The Nazi propaganda machine led by Joseph Goebbels, who became Reich Minister of Propaganda in 1933, was sending out clear messages addressing the German people's fear of uncertainty and instability with the Great Depression, and runaway inflation.


Much of this focused on Communists and Jews as enemies of the German people. Although Goebbels did not have television, or the internet (or Russian interference) he made use of the modern media of the time such as films and radio, as well as traditional tools of newspapers and art in the form of posters. The dual enemy is personified in one example, “The Eternal Jew”.


The poster showing a worker demolishing the Saxon Parliament Building which bears the label “International Finance” conveyed how the Nazi leader could solve Germany’s economic distress, which was exacerbated by the reparations that had to be paid under the Treaty of Versailles that ended World War I.

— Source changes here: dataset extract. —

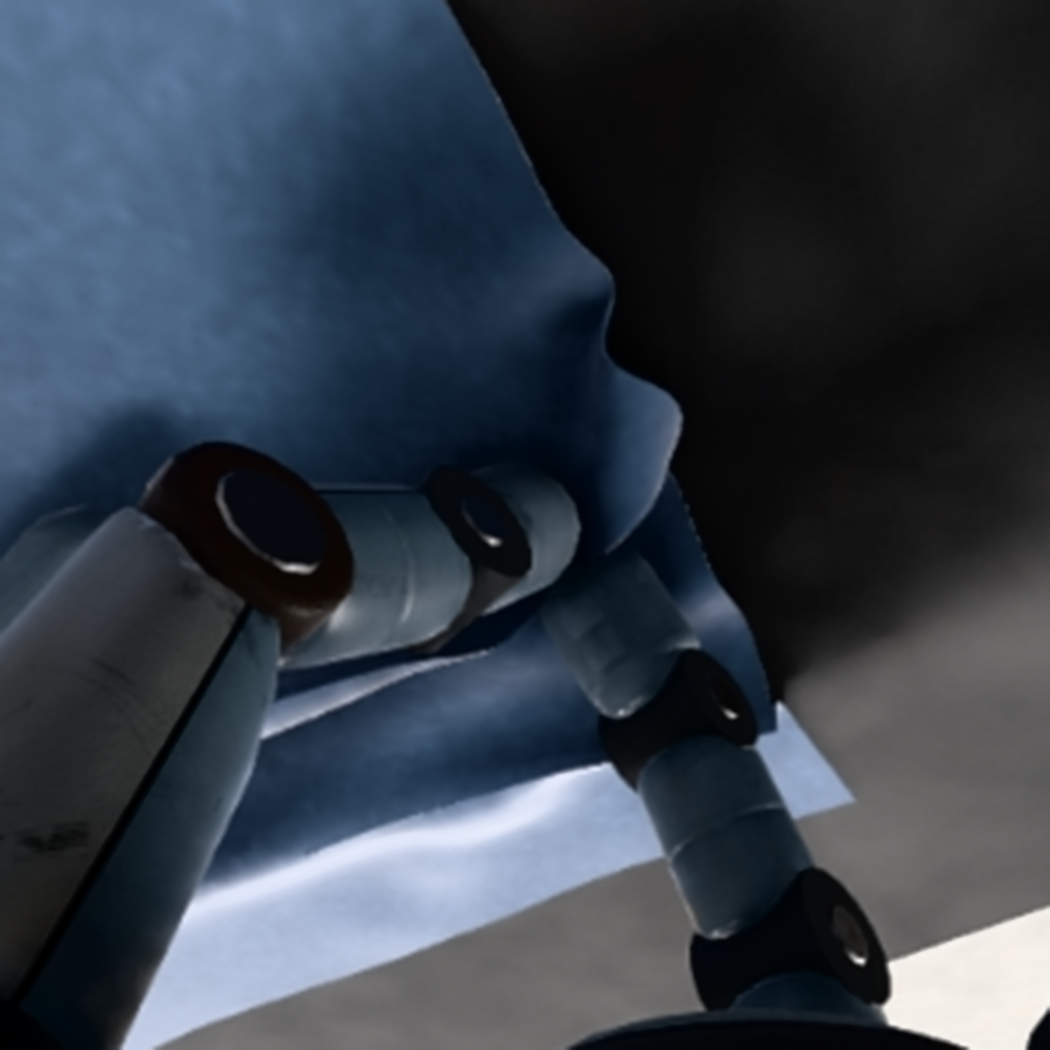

This image of Hitler before a host of followers became known as ‘The Hitler Myth’. After all, he was only a private first class in WWI and was never promoted to sergeant because his senior officer did not think he could lead! The text reads “YES, Führer we are Following You”.


Most of my readers will have heard of the Degenerate Art Exhibition in Munich in 1937 ...


What I did not know about, though it makes perfect sense, was that there was also a list of prohibited music. The banned composers were usually of African and Jewish descent but there was other music also proscribed.


Here is the poster for the 1935 Nazi propaganda film “Triumph of Will”, commissioned by Hitler and directed and produced by Leni Riefenstahl.


The striking graphic art of many of the Nazi posters made them as effective as they were meant to be. As I have written before, all art is political, and history proves that it can provide a powerful assist on the road to disaster.